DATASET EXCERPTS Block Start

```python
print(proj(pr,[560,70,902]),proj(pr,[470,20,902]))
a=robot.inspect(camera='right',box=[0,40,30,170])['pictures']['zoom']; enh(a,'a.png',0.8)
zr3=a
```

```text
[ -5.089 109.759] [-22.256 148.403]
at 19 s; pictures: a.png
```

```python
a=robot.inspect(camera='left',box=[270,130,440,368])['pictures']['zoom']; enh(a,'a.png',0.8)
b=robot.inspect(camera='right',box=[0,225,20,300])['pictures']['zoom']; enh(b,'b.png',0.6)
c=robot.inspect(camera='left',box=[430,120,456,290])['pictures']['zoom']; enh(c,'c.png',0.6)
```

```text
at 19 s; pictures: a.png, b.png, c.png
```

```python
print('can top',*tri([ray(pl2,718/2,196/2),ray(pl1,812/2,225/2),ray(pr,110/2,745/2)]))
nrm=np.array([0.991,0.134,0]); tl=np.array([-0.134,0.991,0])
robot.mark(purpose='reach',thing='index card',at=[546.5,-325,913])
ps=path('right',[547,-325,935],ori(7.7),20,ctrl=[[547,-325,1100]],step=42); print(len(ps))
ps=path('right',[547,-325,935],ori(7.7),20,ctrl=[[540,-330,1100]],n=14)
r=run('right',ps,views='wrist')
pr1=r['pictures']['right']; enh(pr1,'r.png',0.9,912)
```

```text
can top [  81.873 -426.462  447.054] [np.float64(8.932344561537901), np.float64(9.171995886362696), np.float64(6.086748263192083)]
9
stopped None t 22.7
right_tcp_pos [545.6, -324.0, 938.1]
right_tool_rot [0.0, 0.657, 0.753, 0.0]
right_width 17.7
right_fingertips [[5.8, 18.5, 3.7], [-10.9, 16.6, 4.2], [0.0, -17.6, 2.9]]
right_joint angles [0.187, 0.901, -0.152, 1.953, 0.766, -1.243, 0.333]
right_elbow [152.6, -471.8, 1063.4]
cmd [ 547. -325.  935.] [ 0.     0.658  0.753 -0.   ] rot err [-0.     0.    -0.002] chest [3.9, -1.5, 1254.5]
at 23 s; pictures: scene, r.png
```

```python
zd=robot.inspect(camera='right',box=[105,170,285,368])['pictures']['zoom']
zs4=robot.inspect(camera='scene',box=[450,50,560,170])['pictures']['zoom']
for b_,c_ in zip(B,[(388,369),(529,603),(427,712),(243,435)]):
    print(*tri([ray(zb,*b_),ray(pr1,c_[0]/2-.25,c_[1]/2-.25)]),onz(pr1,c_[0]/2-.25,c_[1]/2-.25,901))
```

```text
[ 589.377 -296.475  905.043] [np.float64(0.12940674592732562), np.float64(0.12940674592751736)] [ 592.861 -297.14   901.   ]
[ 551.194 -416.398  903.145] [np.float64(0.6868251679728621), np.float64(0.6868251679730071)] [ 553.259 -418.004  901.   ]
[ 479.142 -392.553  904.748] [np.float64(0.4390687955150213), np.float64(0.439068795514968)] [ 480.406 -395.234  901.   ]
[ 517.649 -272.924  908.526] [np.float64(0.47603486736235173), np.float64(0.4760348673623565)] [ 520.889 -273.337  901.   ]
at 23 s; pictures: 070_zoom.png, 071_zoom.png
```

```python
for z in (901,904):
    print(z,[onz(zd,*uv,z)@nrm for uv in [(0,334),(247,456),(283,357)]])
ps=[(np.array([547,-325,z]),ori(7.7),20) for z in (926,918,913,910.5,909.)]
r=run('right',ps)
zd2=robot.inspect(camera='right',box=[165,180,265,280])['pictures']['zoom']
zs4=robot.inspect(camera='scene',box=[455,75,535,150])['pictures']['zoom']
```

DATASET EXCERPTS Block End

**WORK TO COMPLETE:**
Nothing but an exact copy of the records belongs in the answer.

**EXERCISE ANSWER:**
```python
print(proj(pr,[560,70,902]),proj(pr,[470,20,902]))
a=robot.inspect(camera='right',box=[0,40,30,170])['pictures']['zoom']; enh(a,'a.png',0.8)
zr3=a
```

```text
[ -5.089 109.759] [-22.256 148.403]
at 19 s; pictures: a.png
```

```python
a=robot.inspect(camera='left',box=[270,130,440,368])['pictures']['zoom']; enh(a,'a.png',0.8)
b=robot.inspect(camera='right',box=[0,225,20,300])['pictures']['zoom']; enh(b,'b.png',0.6)
c=robot.inspect(camera='left',box=[430,120,456,290])['pictures']['zoom']; enh(c,'c.png',0.6)
```

```text
at 19 s; pictures: a.png, b.png, c.png
```

```python
print('can top',*tri([ray(pl2,718/2,196/2),ray(pl1,812/2,225/2),ray(pr,110/2,745/2)]))
nrm=np.array([0.991,0.134,0]); tl=np.array([-0.134,0.991,0])
robot.mark(purpose='reach',thing='index card',at=[546.5,-325,913])
ps=path('right',[547,-325,935],ori(7.7),20,ctrl=[[547,-325,1100]],step=42); print(len(ps))
ps=path('right',[547,-325,935],ori(7.7),20,ctrl=[[540,-330,1100]],n=14)
r=run('right',ps,views='wrist')
pr1=r['pictures']['right']; enh(pr1,'r.png',0.9,912)
```

```text
can top [  81.873 -426.462  447.054] [np.float64(8.932344561537901), np.float64(9.171995886362696), np.float64(6.086748263192083)]
9
stopped None t 22.7
right_tcp_pos [545.6, -324.0, 938.1]
right_tool_rot [0.0, 0.657, 0.753, 0.0]
right_width 17.7
right_fingertips [[5.8, 18.5, 3.7], [-10.9, 16.6, 4.2], [0.0, -17.6, 2.9]]
right_joint angles [0.187, 0.901, -0.152, 1.953, 0.766, -1.243, 0.333]
right_elbow [152.6, -471.8, 1063.4]
cmd [ 547. -325.  935.] [ 0.     0.658  0.753 -0.   ] rot err [-0.     0.    -0.002] chest [3.9, -1.5, 1254.5]
at 23 s; pictures: scene, r.png
```

```python
zd=robot.inspect(camera='right',box=[105,170,285,368])['pictures']['zoom']
zs4=robot.inspect(camera='scene',box=[450,50,560,170])['pictures']['zoom']
for b_,c_ in zip(B,[(388,369),(529,603),(427,712),(243,435)]):
    print(*tri([ray(zb,*b_),ray(pr1,c_[0]/2-.25,c_[1]/2-.25)]),onz(pr1,c_[0]/2-.25,c_[1]/2-.25,901))
```

```text
[ 589.377 -296.475  905.043] [np.float64(0.12940674592732562), np.float64(0.12940674592751736)] [ 592.861 -297.14   901.   ]
[ 551.194 -416.398  903.145] [np.float64(0.6868251679728621), np.float64(0.6868251679730071)] [ 553.259 -418.004  901.   ]
[ 479.142 -392.553  904.748] [np.float64(0.4390687955150213), np.float64(0.439068795514968)] [ 480.406 -395.234  901.   ]
[ 517.649 -272.924  908.526] [np.float64(0.47603486736235173), np.float64(0.4760348673623565)] [ 520.889 -273.337  901.   ]
at 23 s; pictures: 070_zoom.png, 071_zoom.png
```

```python
for z in (901,904):
    print(z,[onz(zd,*uv,z)@nrm for uv in [(0,334),(247,456),(283,357)]])
ps=[(np.array([547,-325,z]),ori(7.7),20) for z in (926,918,913,910.5,909.)]
r=run('right',ps)
zd2=robot.inspect(camera='right',box=[165,180,265,280])['pictures']['zoom']
zs4=robot.inspect(camera='scene',box=[455,75,535,150])['pictures']['zoom']
```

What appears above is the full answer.